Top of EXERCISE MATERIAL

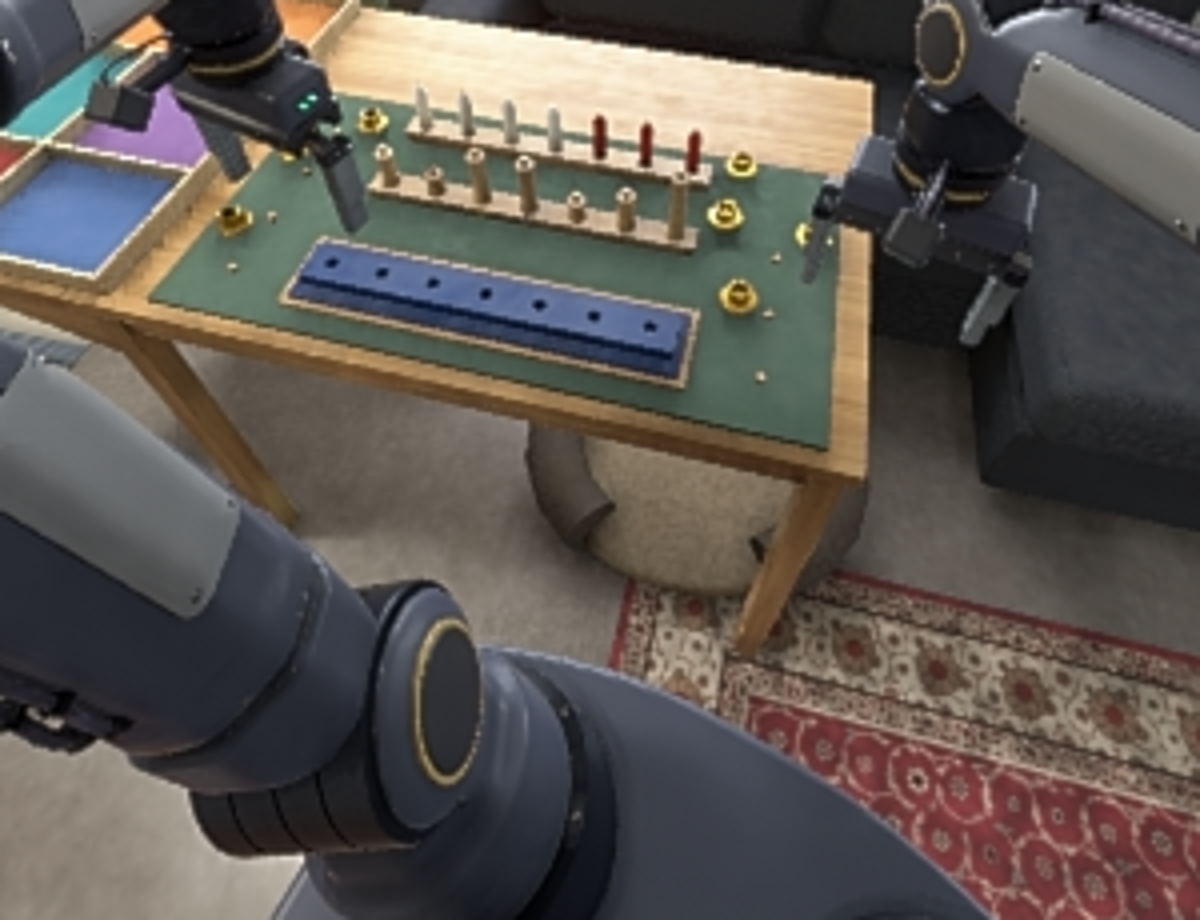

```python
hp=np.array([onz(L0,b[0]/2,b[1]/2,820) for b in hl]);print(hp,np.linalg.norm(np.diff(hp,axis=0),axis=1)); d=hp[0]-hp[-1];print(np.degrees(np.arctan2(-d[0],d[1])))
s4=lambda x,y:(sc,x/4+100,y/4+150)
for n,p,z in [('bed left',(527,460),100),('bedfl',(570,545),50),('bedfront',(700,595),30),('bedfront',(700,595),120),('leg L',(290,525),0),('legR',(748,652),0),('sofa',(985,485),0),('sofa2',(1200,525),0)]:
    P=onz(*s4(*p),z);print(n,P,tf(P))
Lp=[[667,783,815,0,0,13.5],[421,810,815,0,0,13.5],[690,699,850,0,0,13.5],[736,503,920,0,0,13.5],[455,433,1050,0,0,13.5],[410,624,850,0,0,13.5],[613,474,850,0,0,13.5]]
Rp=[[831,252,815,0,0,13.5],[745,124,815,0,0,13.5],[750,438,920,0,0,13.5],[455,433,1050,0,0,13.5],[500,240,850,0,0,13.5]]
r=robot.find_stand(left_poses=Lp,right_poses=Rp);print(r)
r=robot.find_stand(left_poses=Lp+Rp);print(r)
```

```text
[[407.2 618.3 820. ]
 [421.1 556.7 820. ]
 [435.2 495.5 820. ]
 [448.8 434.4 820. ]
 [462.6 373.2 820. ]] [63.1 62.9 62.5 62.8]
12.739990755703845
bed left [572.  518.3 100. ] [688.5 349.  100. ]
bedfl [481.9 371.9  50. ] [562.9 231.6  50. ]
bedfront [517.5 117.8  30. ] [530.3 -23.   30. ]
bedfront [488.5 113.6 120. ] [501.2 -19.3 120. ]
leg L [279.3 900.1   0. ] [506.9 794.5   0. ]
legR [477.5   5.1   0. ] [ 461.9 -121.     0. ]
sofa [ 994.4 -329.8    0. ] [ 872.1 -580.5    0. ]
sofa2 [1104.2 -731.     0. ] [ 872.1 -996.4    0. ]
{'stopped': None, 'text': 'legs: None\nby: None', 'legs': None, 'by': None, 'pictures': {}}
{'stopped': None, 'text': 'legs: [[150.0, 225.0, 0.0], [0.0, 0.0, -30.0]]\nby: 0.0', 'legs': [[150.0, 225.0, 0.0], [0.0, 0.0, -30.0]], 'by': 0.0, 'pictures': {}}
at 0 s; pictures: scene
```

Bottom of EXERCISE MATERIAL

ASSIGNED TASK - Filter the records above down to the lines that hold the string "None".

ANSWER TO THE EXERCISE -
{'stopped': None, 'text': 'legs: None\nby: None', 'legs': None, 'by': None, 'pictures': {}}
{'stopped': None, 'text': 'legs: [[150.0, 225.0, 0.0], [0.0, 0.0, -30.0]]\nby: 0.0', 'legs': [[150.0, 225.0, 0.0], [0.0, 0.0, -30.0]], 'by': 0.0, 'pictures': {}}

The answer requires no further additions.